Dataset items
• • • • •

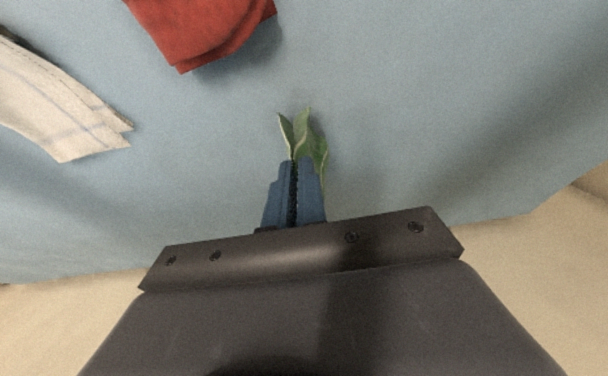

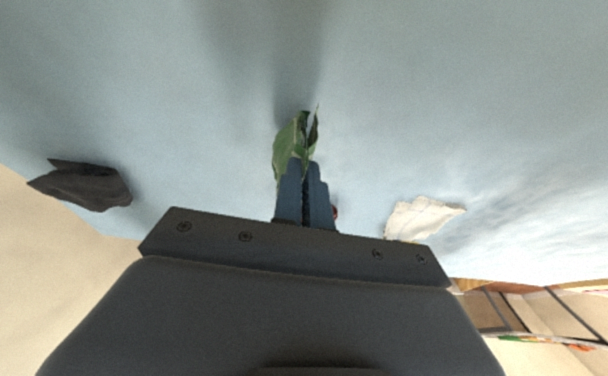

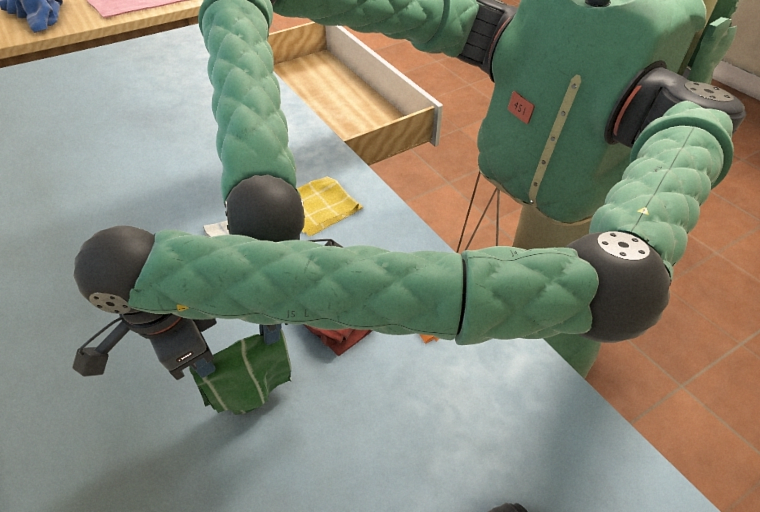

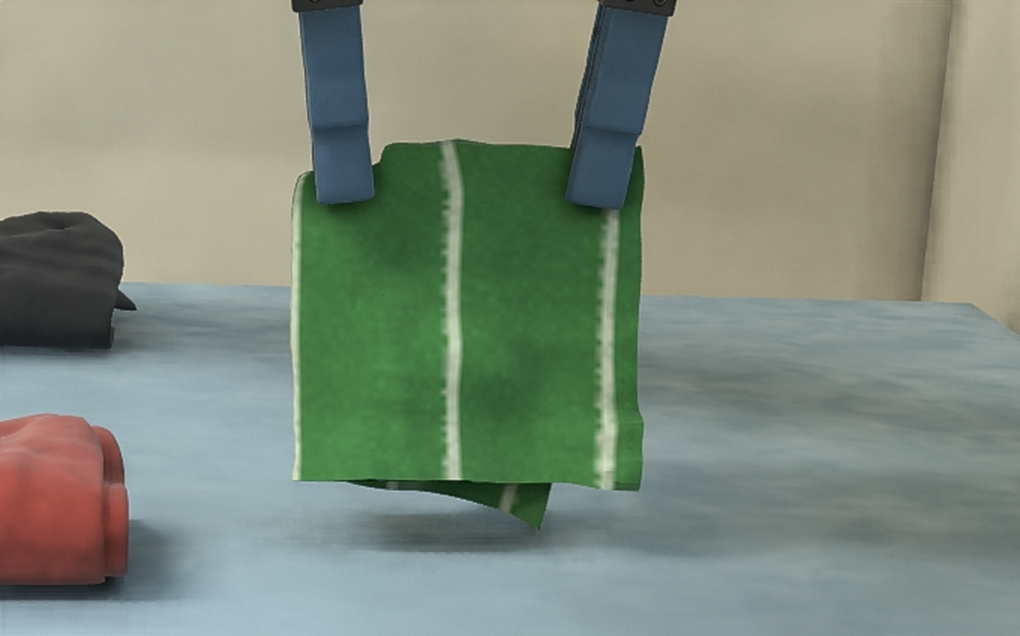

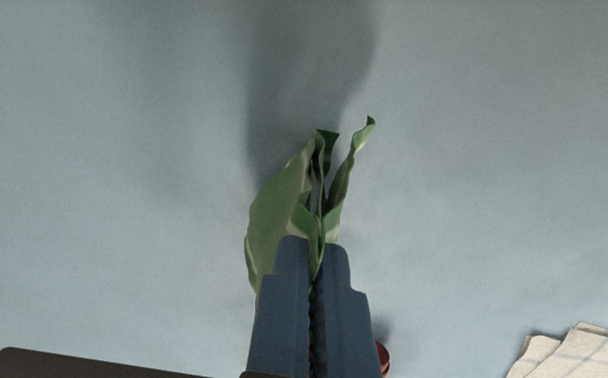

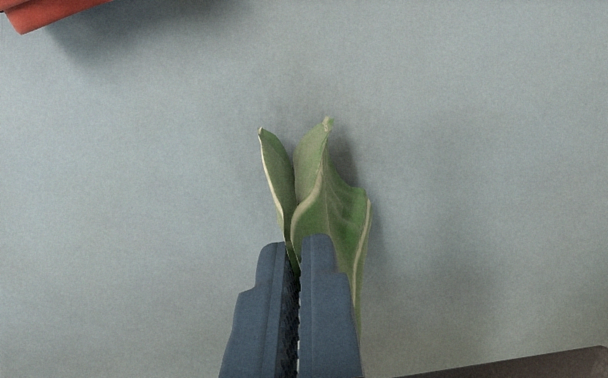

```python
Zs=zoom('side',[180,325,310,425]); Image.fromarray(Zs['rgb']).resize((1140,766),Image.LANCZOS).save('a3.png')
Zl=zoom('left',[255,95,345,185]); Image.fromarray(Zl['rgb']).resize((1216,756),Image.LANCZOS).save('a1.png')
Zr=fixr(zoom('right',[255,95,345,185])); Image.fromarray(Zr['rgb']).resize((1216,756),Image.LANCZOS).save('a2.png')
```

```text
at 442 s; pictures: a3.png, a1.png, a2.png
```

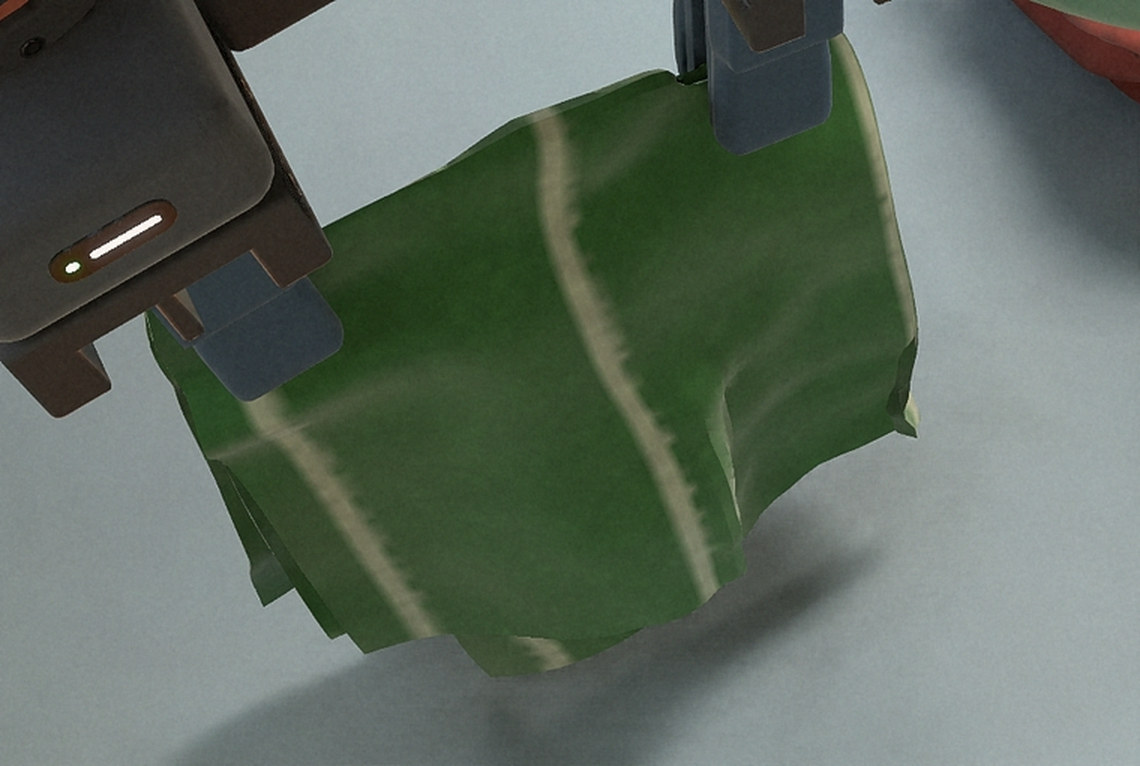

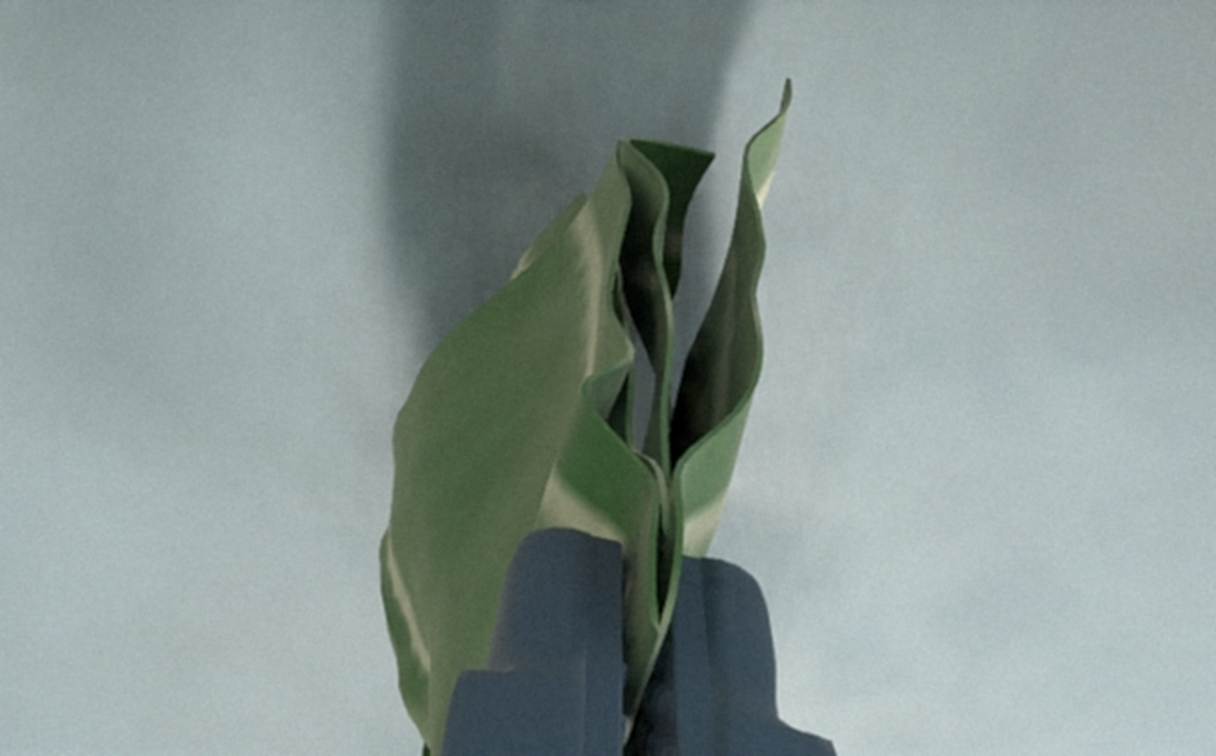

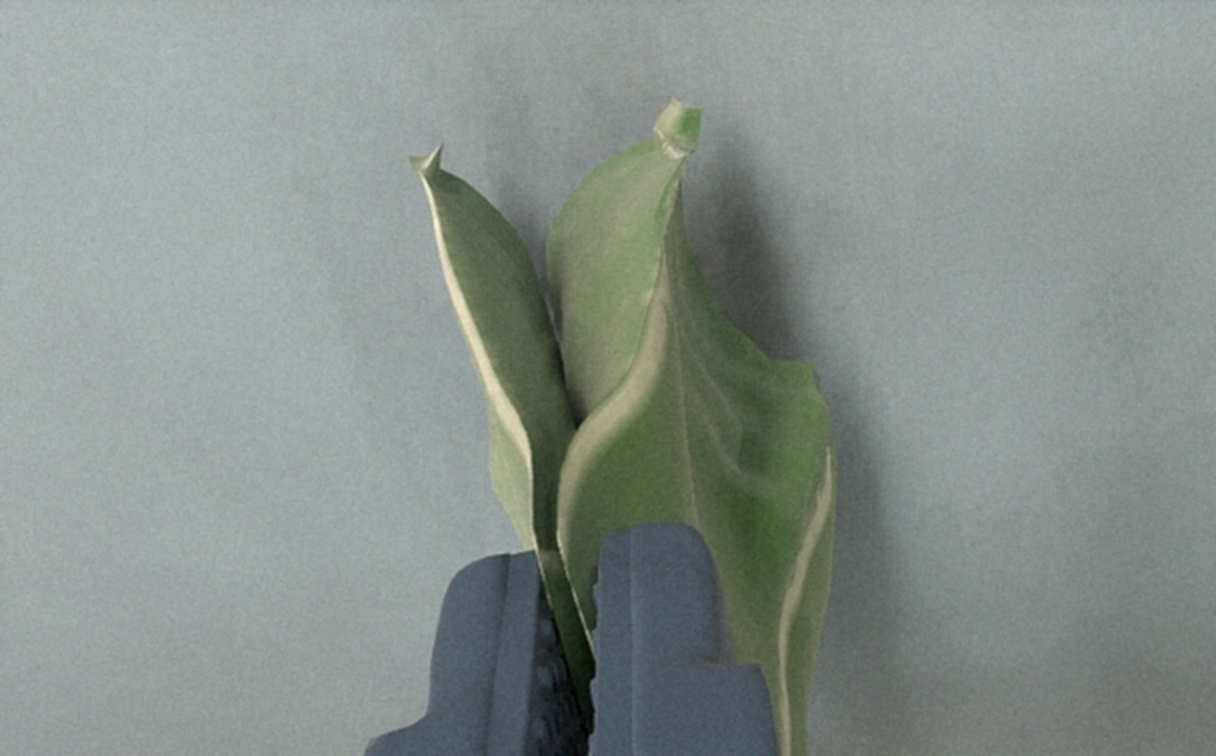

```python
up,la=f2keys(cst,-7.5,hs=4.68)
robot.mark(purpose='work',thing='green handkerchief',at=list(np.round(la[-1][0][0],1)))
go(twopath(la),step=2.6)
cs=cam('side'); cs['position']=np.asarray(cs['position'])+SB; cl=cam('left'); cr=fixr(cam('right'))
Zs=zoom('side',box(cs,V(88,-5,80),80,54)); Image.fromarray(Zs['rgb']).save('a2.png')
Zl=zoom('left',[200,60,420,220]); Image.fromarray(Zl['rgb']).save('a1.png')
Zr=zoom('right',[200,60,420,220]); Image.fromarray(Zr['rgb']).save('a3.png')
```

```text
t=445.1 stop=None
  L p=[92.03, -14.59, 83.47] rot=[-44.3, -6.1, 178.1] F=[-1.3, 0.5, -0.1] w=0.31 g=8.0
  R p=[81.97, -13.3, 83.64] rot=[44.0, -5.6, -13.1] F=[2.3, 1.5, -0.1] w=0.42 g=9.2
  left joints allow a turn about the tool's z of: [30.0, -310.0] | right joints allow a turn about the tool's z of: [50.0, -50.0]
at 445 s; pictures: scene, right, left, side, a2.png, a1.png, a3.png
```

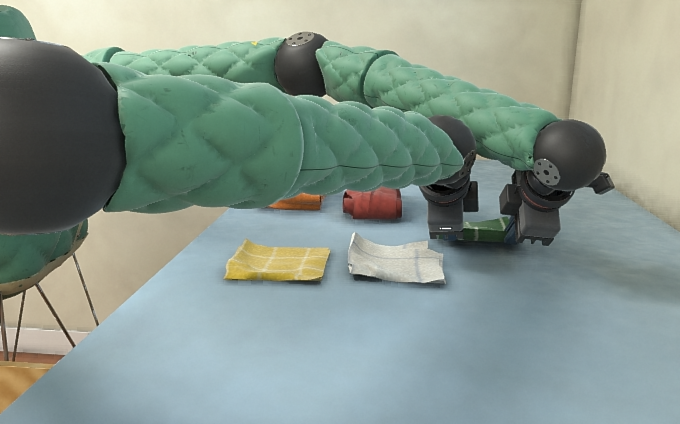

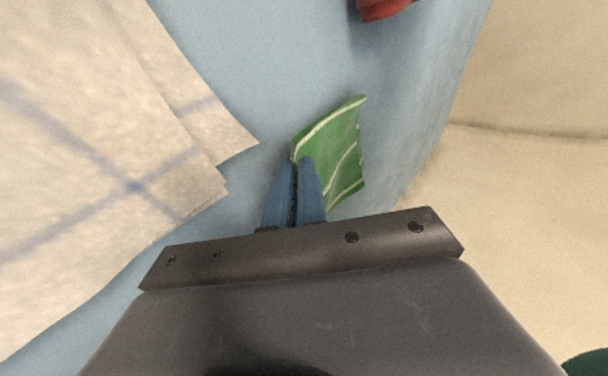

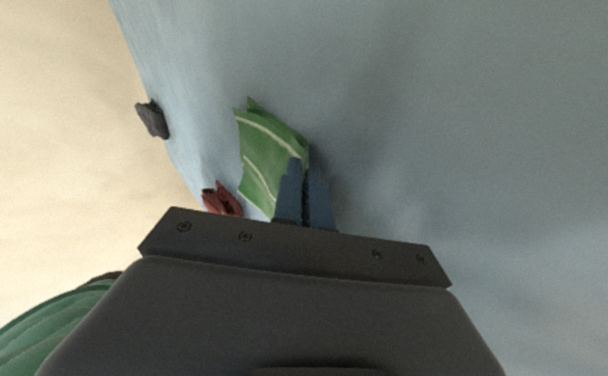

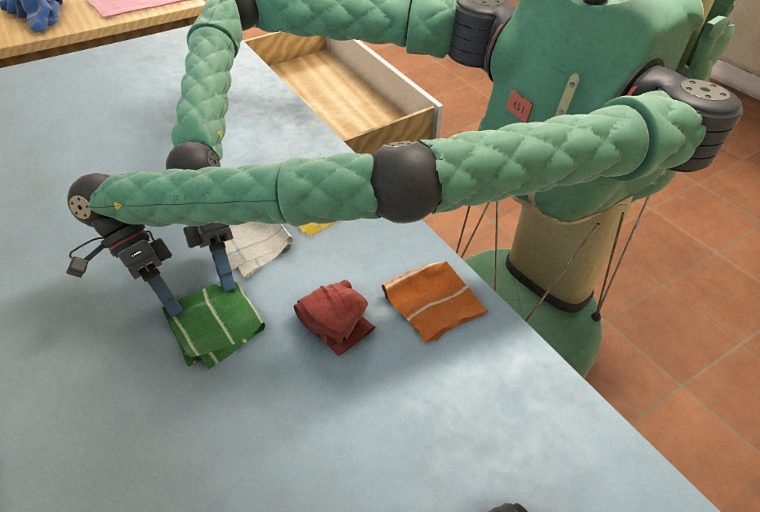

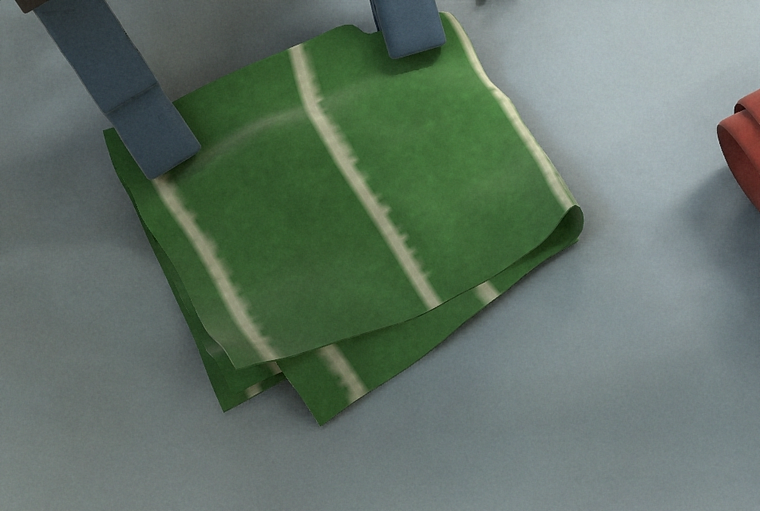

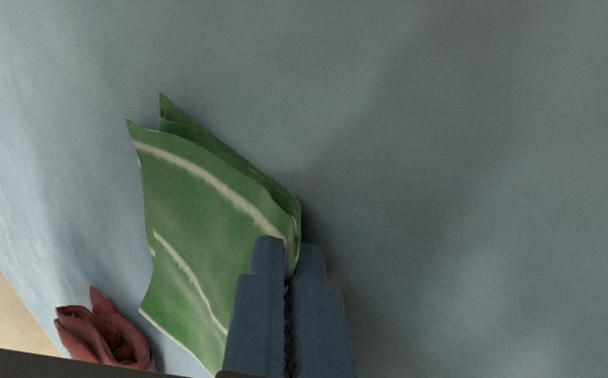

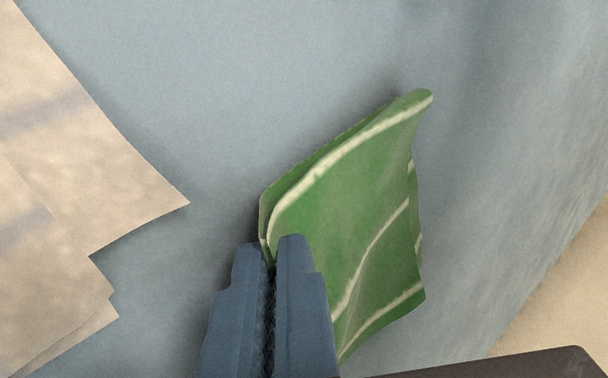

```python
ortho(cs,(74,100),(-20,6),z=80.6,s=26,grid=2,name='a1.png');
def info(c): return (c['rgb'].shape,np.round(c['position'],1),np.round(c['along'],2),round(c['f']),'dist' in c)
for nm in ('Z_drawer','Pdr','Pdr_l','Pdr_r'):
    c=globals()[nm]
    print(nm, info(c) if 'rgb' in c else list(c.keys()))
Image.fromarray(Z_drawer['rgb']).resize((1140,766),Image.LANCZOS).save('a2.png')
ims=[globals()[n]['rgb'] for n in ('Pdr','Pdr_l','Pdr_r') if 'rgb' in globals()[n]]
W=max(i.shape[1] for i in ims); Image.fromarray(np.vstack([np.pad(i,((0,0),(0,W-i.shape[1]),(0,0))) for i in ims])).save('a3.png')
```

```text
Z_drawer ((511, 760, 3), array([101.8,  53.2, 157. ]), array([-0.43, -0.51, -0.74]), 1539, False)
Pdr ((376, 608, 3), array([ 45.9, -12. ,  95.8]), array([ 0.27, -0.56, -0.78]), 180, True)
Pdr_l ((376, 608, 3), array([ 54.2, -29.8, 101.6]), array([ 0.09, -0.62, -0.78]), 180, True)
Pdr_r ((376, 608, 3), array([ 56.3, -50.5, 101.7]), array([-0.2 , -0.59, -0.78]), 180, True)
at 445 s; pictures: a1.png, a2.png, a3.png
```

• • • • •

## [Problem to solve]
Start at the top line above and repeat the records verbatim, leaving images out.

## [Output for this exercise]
```python
Zs=zoom('side',[180,325,310,425]); Image.fromarray(Zs['rgb']).resize((1140,766),Image.LANCZOS).save('a3.png')
Zl=zoom('left',[255,95,345,185]); Image.fromarray(Zl['rgb']).resize((1216,756),Image.LANCZOS).save('a1.png')
Zr=fixr(zoom('right',[255,95,345,185])); Image.fromarray(Zr['rgb']).resize((1216,756),Image.LANCZOS).save('a2.png')
```

```text
at 442 s; pictures: a3.png, a1.png, a2.png
```




```python
up,la=f2keys(cst,-7.5,hs=4.68)
robot.mark(purpose='work',thing='green handkerchief',at=list(np.round(la[-1][0][0],1)))
go(twopath(la),step=2.6)
cs=cam('side'); cs['position']=np.asarray(cs['position'])+SB; cl=cam('left'); cr=fixr(cam('right'))
Zs=zoom('side',box(cs,V(88,-5,80),80,54)); Image.fromarray(Zs['rgb']).save('a2.png')
Zl=zoom('left',[200,60,420,220]); Image.fromarray(Zl['rgb']).save('a1.png')
Zr=zoom('right',[200,60,420,220]); Image.fromarray(Zr['rgb']).save('a3.png')
```

```text
t=445.1 stop=None
  L p=[92.03, -14.59, 83.47] rot=[-44.3, -6.1, 178.1] F=[-1.3, 0.5, -0.1] w=0.31 g=8.0
  R p=[81.97, -13.3, 83.64] rot=[44.0, -5.6, -13.1] F=[2.3, 1.5, -0.1] w=0.42 g=9.2
  left joints allow a turn about the tool's z of: [30.0, -310.0] | right joints allow a turn about the tool's z of: [50.0, -50.0]
at 445 s; pictures: scene, right, left, side, a2.png, a1.png, a3.png
```








```python
ortho(cs,(74,100),(-20,6),z=80.6,s=26,grid=2,name='a1.png');
def info(c): return (c['rgb'].shape,np.round(c['position'],1),np.round(c['along'],2),round(c['f']),'dist' in c)
for nm in ('Z_drawer','Pdr','Pdr_l','Pdr_r'):
    c=globals()[nm]
    print(nm, info(c) if 'rgb' in c else list(c.keys()))
Image.fromarray(Z_drawer['rgb']).resize((1140,766),Image.LANCZOS).save('a2.png')
ims=[globals()[n]['rgb'] for n in ('Pdr','Pdr_l','Pdr_r') if 'rgb' in globals()[n]]
W=max(i.shape[1] for i in ims); Image.fromarray(np.vstack([np.pad(i,((0,0),(0,W-i.shape[1]),(0,0))) for i in ims])).save('a3.png')
```

```text
Z_drawer ((511, 760, 3), array([101.8,  53.2, 157. ]), array([-0.43, -0.51, -0.74]), 1539, False)
Pdr ((376, 608, 3), array([ 45.9, -12. ,  95.8]), array([ 0.27, -0.56, -0.78]), 180, True)
Pdr_l ((376, 608, 3), array([ 54.2, -29.8, 101.6]), array([ 0.09, -0.62, -0.78]), 180, True)
Pdr_r ((376, 608, 3), array([ 56.3, -50.5, 101.7]), array([-0.2 , -0.59, -0.78]), 180, True)
at 445 s; pictures: a1.png, a2.png, a3.png
```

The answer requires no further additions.